Heres a breakdown of the switches
CPS.MiniMailer.exe | ||
-h | Displays list of switches | |
-srv | SMTP server address or name | |
-p | SMTP Port number | |
-t | Mail To (multiple addresses separated by commas | |
-f | Mail From | |
-sub | Subject (enclose sentence in double quotes) | |
-b | Body (if HTML mail, can be html formatted string) | |
-du | Domain user (Exchange) or user name (GMail etc) | |
-dp | password for -du | |
-html | 1 for HTML formatted mail, 0 for plain text | |
-a | Attachments, surround paths with double quotes, multiple files separated by comma’s |
With the mailer comes a config file, CPS.MiniMailer.exe.config and all the above values (apart from attachments) can be preset there, really useful for Mail server and user name.

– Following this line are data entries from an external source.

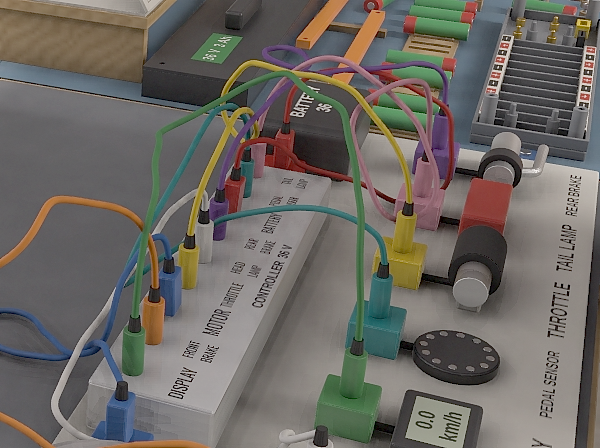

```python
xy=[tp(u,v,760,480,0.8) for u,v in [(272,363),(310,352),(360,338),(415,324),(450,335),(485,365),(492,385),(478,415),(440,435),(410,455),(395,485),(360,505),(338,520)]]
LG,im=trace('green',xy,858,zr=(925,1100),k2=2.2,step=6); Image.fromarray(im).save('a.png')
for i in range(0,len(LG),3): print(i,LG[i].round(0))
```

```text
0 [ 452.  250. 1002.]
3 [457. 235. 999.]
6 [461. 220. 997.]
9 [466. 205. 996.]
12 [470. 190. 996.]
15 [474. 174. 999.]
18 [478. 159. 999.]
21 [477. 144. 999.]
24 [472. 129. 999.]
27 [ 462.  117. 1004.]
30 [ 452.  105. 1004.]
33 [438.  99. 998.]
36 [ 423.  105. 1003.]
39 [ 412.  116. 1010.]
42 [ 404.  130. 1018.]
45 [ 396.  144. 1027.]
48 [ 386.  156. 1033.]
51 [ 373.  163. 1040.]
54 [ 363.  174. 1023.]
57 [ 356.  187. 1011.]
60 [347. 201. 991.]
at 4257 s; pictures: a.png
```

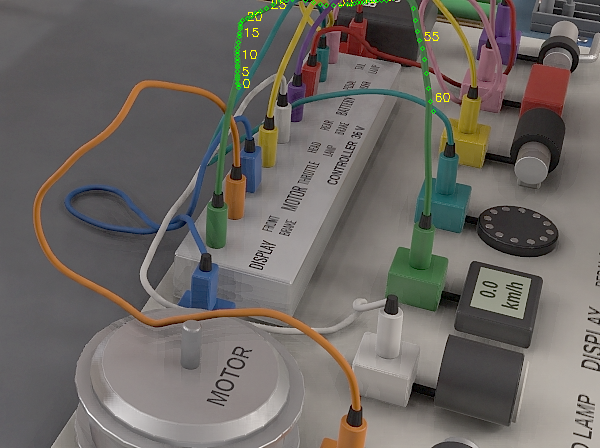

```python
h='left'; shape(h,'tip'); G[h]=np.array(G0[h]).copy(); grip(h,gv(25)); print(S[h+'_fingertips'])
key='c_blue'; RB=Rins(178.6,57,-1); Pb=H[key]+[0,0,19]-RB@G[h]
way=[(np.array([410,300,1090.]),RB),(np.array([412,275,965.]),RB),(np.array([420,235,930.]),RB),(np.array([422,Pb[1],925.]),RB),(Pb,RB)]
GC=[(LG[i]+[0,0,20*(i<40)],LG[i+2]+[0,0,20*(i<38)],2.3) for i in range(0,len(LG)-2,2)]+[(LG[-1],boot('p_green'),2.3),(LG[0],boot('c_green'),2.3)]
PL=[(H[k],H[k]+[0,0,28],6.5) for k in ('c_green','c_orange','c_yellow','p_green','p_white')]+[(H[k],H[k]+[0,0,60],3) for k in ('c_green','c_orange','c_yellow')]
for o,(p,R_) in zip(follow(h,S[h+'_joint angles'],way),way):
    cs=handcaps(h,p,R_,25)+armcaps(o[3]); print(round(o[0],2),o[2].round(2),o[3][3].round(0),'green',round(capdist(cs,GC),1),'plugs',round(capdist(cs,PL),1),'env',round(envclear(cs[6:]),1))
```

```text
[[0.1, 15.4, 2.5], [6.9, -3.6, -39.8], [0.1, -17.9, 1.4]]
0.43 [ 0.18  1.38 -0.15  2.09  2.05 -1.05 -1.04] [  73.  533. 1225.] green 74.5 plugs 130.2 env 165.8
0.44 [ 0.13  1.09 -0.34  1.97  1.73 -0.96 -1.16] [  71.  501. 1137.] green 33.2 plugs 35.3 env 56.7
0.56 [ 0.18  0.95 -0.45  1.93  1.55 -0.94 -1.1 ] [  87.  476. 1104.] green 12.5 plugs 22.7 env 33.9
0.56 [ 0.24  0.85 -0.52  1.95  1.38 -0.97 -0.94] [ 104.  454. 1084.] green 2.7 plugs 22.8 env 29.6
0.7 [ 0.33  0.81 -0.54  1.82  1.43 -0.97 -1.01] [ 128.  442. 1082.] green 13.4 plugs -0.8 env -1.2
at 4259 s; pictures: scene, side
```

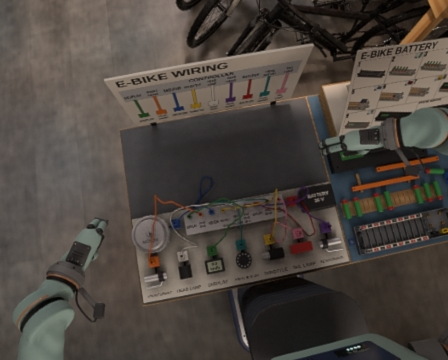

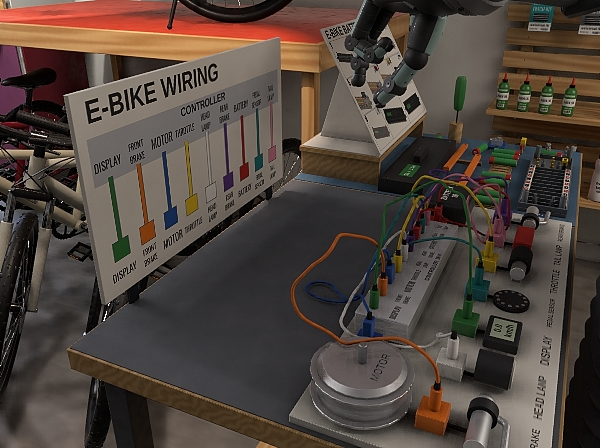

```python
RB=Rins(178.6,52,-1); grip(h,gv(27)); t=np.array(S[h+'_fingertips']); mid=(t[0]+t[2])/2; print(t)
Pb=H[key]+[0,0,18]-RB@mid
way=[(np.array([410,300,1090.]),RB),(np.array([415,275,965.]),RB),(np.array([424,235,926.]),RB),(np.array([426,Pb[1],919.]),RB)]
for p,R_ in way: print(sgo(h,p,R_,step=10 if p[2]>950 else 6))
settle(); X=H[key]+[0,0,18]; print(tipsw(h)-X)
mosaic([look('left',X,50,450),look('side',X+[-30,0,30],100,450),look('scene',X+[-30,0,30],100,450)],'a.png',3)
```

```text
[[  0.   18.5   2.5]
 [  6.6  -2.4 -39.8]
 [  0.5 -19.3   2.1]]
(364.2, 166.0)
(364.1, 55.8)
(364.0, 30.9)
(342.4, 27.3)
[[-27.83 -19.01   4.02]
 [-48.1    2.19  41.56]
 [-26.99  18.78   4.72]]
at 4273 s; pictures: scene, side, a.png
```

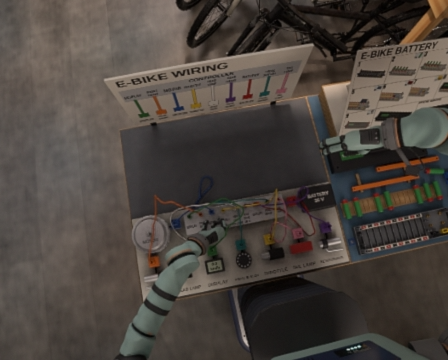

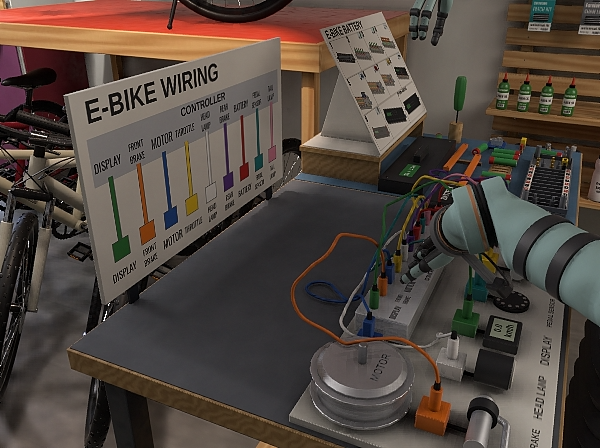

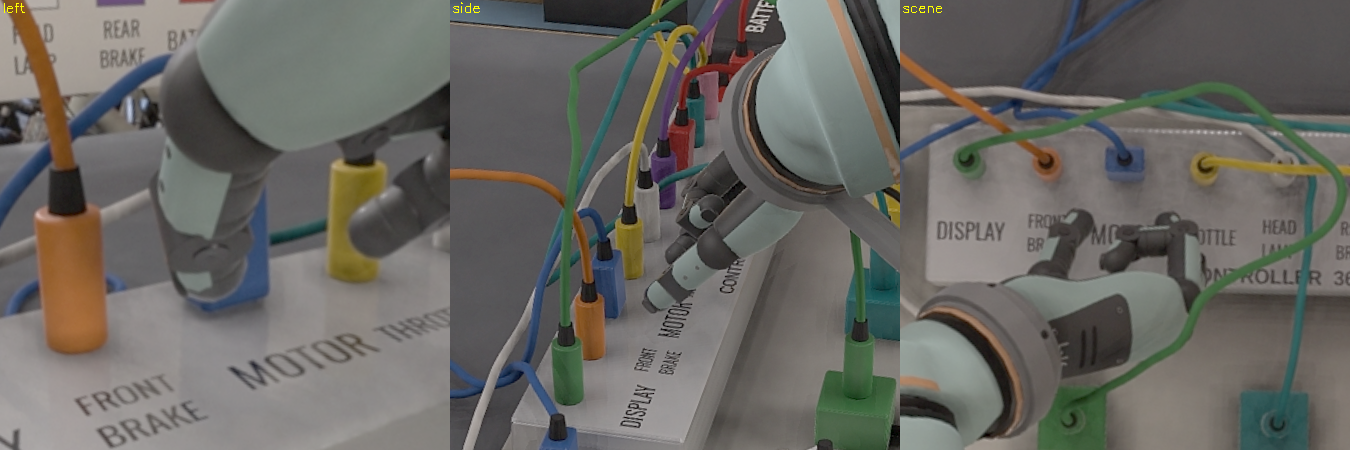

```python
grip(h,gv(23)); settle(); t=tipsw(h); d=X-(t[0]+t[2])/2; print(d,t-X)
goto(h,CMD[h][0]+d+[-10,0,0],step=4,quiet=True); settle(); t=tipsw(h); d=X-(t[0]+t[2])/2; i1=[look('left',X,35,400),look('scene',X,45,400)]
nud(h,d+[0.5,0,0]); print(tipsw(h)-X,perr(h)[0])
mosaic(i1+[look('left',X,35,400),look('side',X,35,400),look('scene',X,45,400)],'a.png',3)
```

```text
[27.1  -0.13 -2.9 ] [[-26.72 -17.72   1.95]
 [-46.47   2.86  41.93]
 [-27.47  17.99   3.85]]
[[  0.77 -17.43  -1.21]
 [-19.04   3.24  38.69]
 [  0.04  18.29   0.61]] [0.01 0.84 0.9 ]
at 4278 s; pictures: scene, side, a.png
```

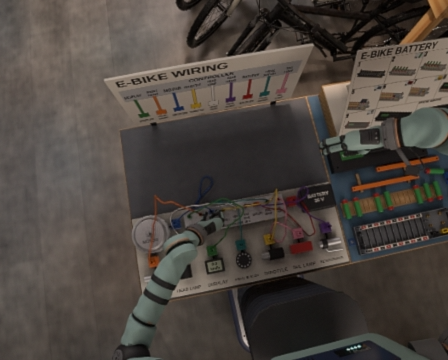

However if you pass in a switch, this will override the config value with your switch one, really useful for subject, body etc.
To edit the config file, open it into notepad, and find the relevant setting (so for the From setting we would look for <setting=”From” serializeAs=”String”> )and then edit the the text between the <value> and </value> tags.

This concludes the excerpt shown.